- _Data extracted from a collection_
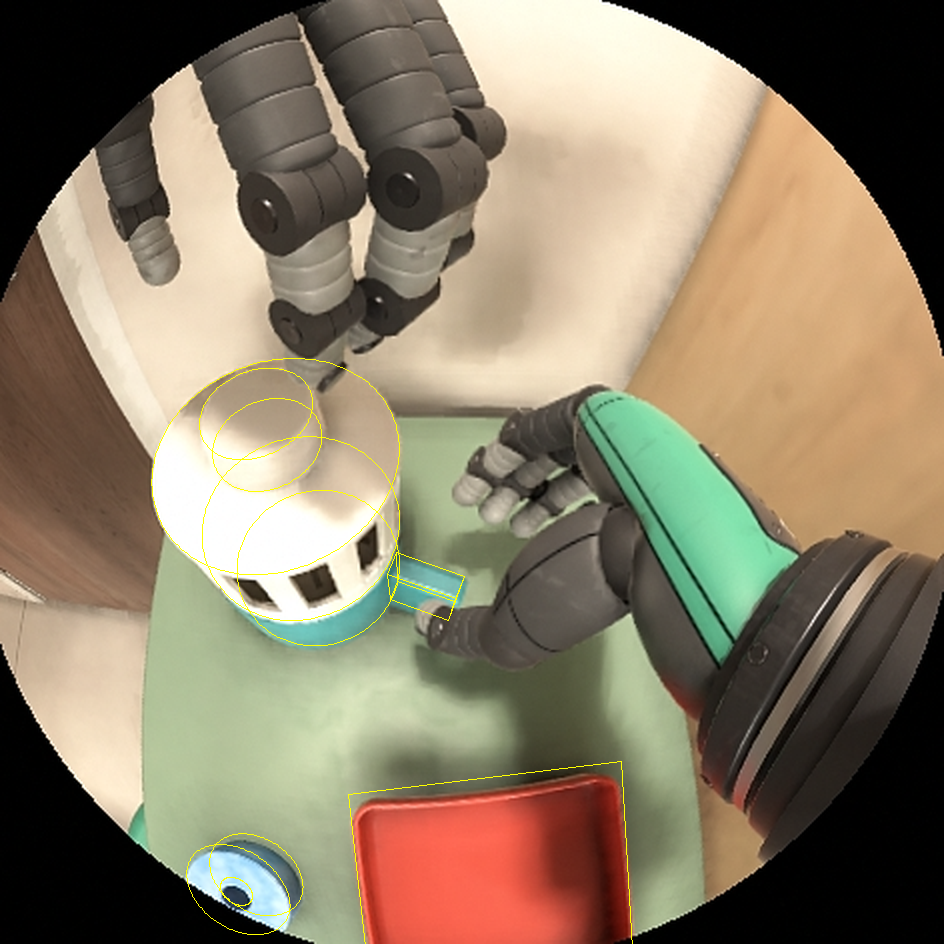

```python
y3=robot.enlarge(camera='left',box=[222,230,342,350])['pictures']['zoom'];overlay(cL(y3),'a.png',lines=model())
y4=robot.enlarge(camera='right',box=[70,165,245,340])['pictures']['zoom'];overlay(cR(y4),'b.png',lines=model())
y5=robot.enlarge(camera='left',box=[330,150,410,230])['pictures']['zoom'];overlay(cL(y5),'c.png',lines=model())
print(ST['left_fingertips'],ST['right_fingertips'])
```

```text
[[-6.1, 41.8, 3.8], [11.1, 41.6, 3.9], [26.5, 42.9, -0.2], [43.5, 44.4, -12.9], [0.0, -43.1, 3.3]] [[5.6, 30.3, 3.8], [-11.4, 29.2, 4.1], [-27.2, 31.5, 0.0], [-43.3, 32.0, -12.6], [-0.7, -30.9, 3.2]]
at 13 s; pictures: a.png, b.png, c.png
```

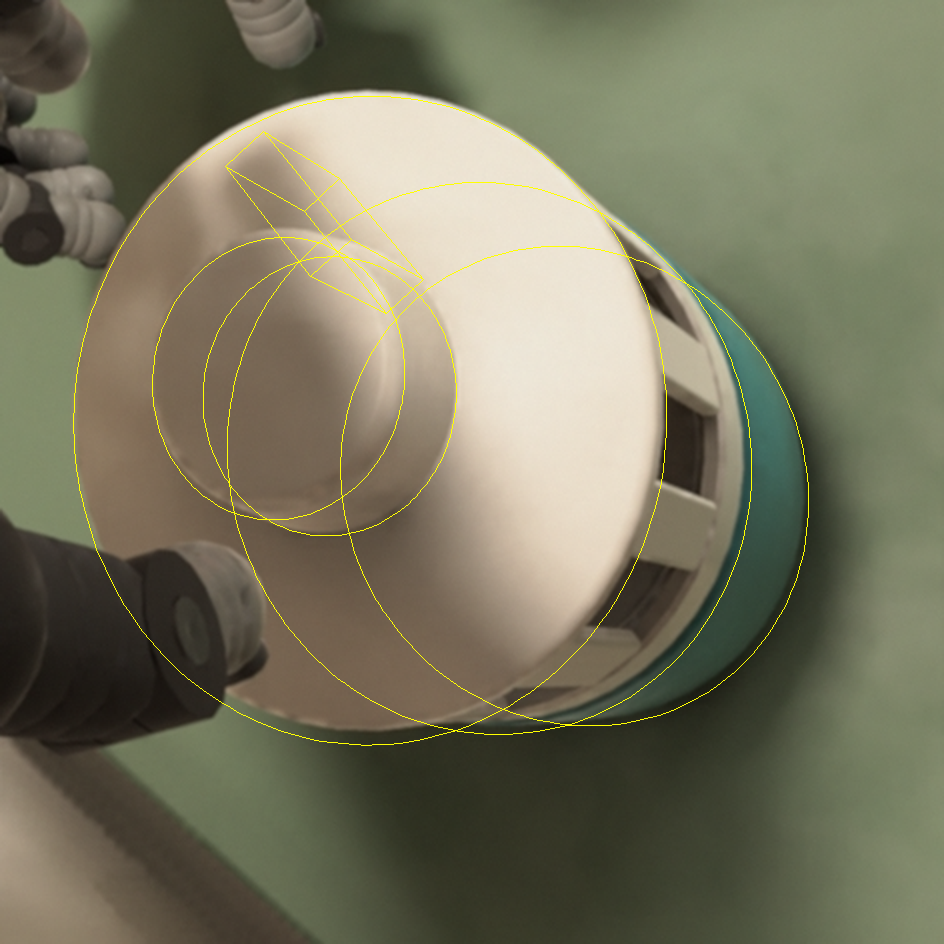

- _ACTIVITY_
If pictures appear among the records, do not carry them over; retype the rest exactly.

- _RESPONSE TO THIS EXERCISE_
```python
y3=robot.enlarge(camera='left',box=[222,230,342,350])['pictures']['zoom'];overlay(cL(y3),'a.png',lines=model())
y4=robot.enlarge(camera='right',box=[70,165,245,340])['pictures']['zoom'];overlay(cR(y4),'b.png',lines=model())
y5=robot.enlarge(camera='left',box=[330,150,410,230])['pictures']['zoom'];overlay(cL(y5),'c.png',lines=model())
print(ST['left_fingertips'],ST['right_fingertips'])
```

```text
[[-6.1, 41.8, 3.8], [11.1, 41.6, 3.9], [26.5, 42.9, -0.2], [43.5, 44.4, -12.9], [0.0, -43.1, 3.3]] [[5.6, 30.3, 3.8], [-11.4, 29.2, 4.1], [-27.2, 31.5, 0.0], [-43.3, 32.0, -12.6], [-0.7, -30.9, 3.2]]
at 13 s; pictures: a.png, b.png, c.png
```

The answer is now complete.